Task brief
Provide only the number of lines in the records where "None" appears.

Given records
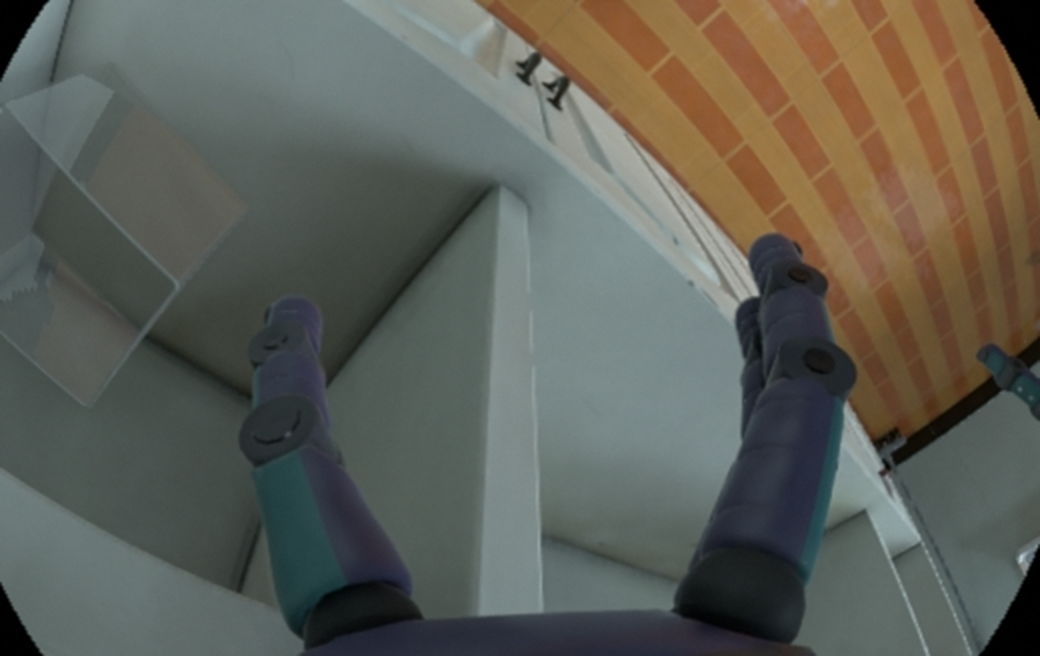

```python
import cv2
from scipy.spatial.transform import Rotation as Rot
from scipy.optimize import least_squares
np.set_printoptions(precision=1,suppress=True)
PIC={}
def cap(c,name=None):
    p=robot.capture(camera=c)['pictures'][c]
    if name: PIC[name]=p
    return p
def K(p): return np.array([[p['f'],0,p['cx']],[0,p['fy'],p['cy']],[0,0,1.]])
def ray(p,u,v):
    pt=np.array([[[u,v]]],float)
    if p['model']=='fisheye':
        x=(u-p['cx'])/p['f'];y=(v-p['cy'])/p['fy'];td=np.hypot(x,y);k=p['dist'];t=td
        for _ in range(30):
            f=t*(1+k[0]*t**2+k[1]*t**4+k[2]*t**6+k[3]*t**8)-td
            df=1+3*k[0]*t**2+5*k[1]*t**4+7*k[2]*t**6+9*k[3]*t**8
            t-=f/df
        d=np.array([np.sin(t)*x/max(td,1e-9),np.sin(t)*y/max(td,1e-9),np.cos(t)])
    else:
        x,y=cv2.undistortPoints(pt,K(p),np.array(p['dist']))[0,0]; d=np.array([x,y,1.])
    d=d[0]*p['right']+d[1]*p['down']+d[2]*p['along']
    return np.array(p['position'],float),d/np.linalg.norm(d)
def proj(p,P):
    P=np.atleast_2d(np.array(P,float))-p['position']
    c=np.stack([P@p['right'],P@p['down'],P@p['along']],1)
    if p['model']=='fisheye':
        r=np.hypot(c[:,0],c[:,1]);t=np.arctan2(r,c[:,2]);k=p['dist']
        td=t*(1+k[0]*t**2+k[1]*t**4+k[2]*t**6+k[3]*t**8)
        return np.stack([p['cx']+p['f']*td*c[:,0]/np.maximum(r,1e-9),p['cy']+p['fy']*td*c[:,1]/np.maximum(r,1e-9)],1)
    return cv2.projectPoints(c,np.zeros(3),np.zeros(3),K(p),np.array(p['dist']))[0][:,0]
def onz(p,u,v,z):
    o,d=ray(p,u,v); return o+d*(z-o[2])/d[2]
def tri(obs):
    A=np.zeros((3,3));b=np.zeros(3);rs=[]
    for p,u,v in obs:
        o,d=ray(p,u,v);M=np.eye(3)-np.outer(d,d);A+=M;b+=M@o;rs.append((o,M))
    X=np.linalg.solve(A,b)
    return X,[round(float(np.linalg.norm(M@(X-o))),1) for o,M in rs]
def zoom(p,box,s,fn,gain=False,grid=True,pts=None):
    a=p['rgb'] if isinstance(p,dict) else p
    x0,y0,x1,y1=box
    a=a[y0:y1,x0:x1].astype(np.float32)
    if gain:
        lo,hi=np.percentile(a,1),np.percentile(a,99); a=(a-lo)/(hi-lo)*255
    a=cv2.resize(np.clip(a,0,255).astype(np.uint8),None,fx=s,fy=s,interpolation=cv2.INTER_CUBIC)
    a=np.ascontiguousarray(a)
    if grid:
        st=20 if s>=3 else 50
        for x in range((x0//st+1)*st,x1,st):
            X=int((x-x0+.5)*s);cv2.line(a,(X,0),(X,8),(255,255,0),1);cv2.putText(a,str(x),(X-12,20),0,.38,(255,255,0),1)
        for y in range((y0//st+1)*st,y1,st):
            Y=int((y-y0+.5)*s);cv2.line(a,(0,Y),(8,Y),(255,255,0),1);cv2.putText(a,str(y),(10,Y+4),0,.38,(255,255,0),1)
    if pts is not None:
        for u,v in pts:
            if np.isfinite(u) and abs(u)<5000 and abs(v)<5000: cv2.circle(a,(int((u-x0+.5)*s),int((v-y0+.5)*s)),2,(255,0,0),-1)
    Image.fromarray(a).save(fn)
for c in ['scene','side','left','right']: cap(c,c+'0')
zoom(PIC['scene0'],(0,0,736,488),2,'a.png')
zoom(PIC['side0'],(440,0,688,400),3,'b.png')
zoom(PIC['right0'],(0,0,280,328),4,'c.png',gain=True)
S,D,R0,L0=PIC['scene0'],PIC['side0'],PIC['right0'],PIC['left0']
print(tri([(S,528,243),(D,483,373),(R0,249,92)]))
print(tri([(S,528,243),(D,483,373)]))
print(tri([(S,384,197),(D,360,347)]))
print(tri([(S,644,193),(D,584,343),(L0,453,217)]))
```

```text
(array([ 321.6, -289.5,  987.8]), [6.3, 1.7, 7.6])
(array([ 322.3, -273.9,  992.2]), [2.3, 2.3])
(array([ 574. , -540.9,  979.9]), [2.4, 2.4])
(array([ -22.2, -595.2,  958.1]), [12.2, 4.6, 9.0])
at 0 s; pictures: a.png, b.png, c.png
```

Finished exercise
4